Today he did find another chance to tweet, reporting that a militia from the Somali province of Gedo is threatening to kill him “even if they lose 100 despite defections.”

The apparent end of Hammami’s life on the run is certainly high drama, but it’s also a rare glimpse into the divisions in al-Shabab’s leadership. There have been tensions in the organization before, but “it has not, to my knowledge, resulted in such a public display of discord,” wrote Katherine Zimmerman, a senior analyst for the American Enterprise Institute’s Critical Threats Project, when reached by email by FP.

There seems to be bad blood between Hammami and al-Shabab’s emir, Ahmed Abdi Godane, who also goes by the kunya Abu Zubayr. In Hammami’s telling, he went into hiding after a fight he had with Godane over the role of foreign fighters, taxation issues, and trial procedures. “i told him every last detail in person,” Hammami told Ackerman in his interview, “leading to the beginning of the oppression.” As militiamen gathered last Friday to drag him to the tribunal, Hammami saw Godane’s hand: “abu zubayr has gone mad,” he tweeted. “he’s starting a civil war.”

Hammami believes the decision to pursue him has driven a wedge between Godane and his deputies. And sure enough, after he was released by the tribunal, several senior leaders — Sheikh Mukhtar Robow, the deputy emir, Hassan Dahir Aweys, a Shabab official who ran a rival militia until 2010, and Ibrahim Haji Jama Mead, a member of al-Shabab’s Shura Council — issued a fatwa protecting Hammami. “The fatwa,” Zimmerman writes, “does indicate that these three have, and will continue to, position themselves on the side of protecting Hammami.”

But that doesn’t necessarily mean al-Shabab is headed for civil war, as Hammami suggests. “It is still not clear to me that the divisions over the treatment of Hammami and the fighters with him will result in an actual split within al Shabaab,” Zimmerman writes, stressing previous tensions in the organization’s senior leadership. Specifically, she cited Robow’s 2010 decision to withdraw his troops from Mogadishu after rejecting Godane’s strategic approach to the city, Aweys’s public disagreement with Godane over whether al-Shabab should have a monopoly on jihadist groups in Somalia, and a message Mead addressed to al Qaeda leader Ayman al-Zawahiri in which he expressed opposition to Godane’s leadership. Despite their differences, Zimmerman points out, they’ve all remained stakeholders in the organization: “When these divisions surface, some are quick to assume that the group is weaker, but time and again, the group has remained united despite the divisions.”

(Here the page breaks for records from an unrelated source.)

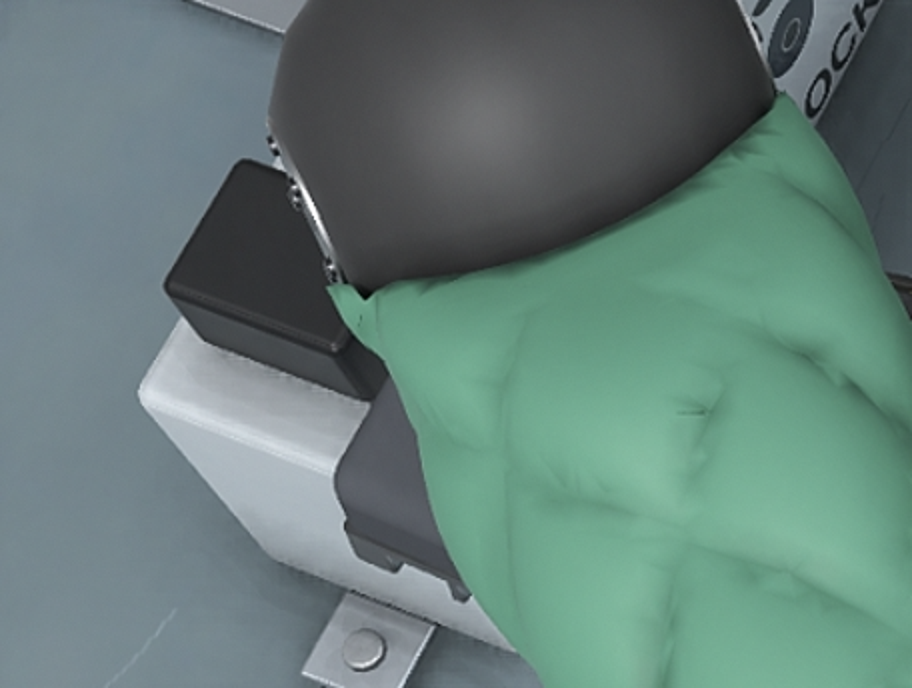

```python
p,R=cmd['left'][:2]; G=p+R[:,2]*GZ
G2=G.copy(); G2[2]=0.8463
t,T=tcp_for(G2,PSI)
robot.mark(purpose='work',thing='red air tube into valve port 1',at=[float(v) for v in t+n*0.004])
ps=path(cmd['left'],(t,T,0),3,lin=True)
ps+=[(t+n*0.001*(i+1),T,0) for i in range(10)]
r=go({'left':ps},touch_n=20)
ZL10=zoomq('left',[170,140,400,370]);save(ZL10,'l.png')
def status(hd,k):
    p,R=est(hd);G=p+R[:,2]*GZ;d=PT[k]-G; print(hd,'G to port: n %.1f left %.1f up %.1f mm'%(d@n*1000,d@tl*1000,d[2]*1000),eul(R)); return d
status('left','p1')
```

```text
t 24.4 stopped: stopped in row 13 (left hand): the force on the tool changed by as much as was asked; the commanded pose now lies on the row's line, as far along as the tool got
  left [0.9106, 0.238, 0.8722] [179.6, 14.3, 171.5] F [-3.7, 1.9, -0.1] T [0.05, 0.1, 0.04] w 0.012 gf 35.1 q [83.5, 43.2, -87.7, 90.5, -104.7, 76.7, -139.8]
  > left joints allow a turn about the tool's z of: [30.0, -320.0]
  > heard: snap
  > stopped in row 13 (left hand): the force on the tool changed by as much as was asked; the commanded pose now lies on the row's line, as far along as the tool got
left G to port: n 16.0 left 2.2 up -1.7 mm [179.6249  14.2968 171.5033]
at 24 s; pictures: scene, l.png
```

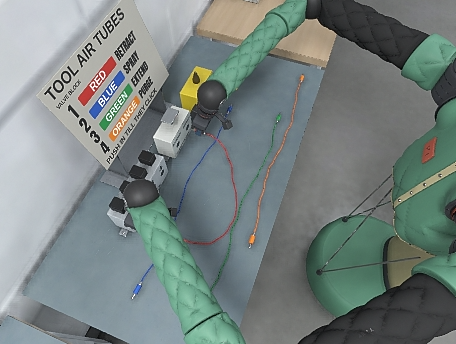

What’s more, the internal fight over Hammami’s fate doesn’t split along what seems to be al-Shabab’s largest internal fault line. That would be the fight “between the ‘globalists’ and the ‘nationalists,'” writes Zimmerman, “those who sought to establish an Islamic caliphate in Somalia for the purpose of supporting al Qaeda’s vision of jihad, and those who appeared to seek an Islamic caliphate as an end-state.” Both Godane and Hammami are in the globalist camp (Hammami’s even rapped about it); Robow and Aweys have tended to side with nationalists.

At the end of the day, Hammami seems to be caught in the middle of these rivals’ power plays. And though the debate over his fate might not tear the organization apart, his desperate tweets do shine a light on the leadership’s stark divisions.